The relationship between food, water, and energy resources are shaping our world and its future, and managing the “nexus” of the interdependencies among these goods is arguably one of the most critical challenges facing policymakers in the transatlantic area. A draft report discussed at an Atlantic Council event today argues that Africa plays an especially important role: the consequences of failure to address the challenges are catastrophic, but the potential upside of doing so successfully is also enormous.
A high-level group of policymakers, scholars, business and civil society representatives, and other key stakeholders convened for the day-long event on “Addressing the Food, Water, and Energy Nexus,” organized by the Council’s Africa Center, Energy and Environment Program, and Brent Scowcroft Center on International Security.

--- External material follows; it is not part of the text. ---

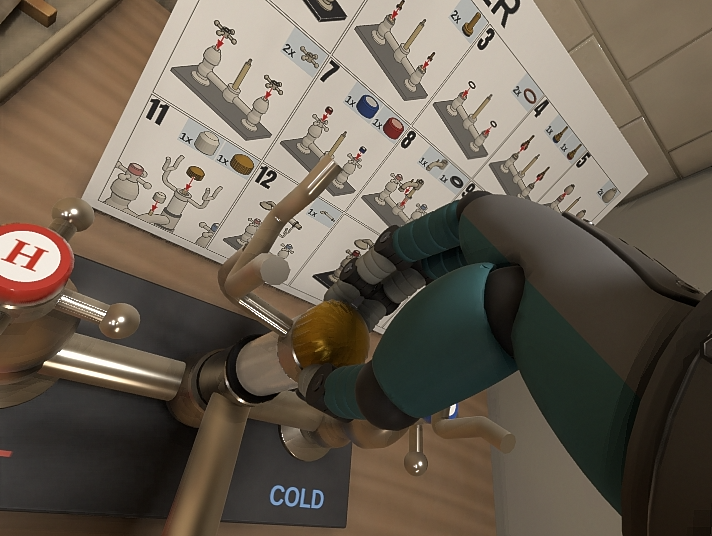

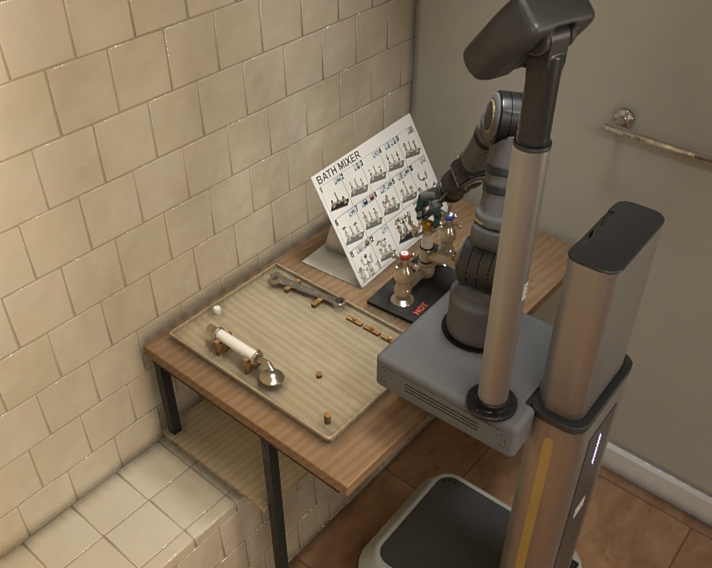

The day opened with welcome remarks by Council President and CEO Frederick Kempe and Africa Center Director J. Peter Pham.

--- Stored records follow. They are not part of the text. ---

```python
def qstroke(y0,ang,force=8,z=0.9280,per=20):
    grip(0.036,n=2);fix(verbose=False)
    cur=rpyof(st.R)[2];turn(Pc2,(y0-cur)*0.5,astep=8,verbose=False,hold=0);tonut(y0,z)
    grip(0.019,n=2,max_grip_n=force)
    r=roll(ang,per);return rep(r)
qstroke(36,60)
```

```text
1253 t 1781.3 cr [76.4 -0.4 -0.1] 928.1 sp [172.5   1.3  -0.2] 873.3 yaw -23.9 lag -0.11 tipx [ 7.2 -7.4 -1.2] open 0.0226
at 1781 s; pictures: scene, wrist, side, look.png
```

A draft document, prepared by Peter Engelke, senior fellow in the Strategic Foresight Initiative, and Mihaela Carstei, acting director of the Energy and Environment Program, constituted a framework for the discussions throughout the day, which began with an introduction to global trends in food, water, and energy by Carstei and Howard Passell, ecologist in the Earth Systems Analysis for Sustainability Program at the Sandia National Laboratories.

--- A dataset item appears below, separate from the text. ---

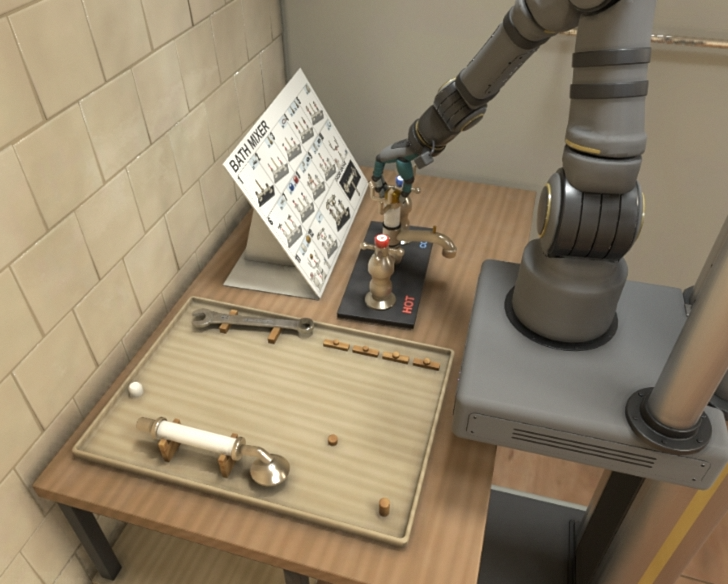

A first panel, moderated by Engelke, then discussed core nexus principles and included contributions from Morgan Bazilian, deputy executive director of the Joint Institute for Strategic Energy Analysis at the National Renewable Energy Laboratory, and Marina Moses, director of the Science and Technology for Sustainability Program at the National Academies. This was followed by a second panel on transatlantic perspectives, moderated by Barry Pavel, Council vice president and director of the Scowcroft Center, and featuring interventions by Sherri Goodman, Council board director and vice president and general counsel of CNA, and AaronSalzberg, special coordinator for water resources at the US State Department. A final panel, moderated by Pham, focused on the case of Africa and included presentations by Robert Thompson, visiting scholar at the Johns Hopkins School of Advanced International Studies; Lawrence Jones, co-founder of the Center for Sustainable Development in Africa and vice president of Alstom Grid Inc.; and Jeremy Foster, energy advisor in the Bureau for Economic Growth, Education, and Environment of the US Agency for International Development.
The conference and the Council’s initiative on the food, water, and energy nexus were made possible by generous support from the OCP Group S.A.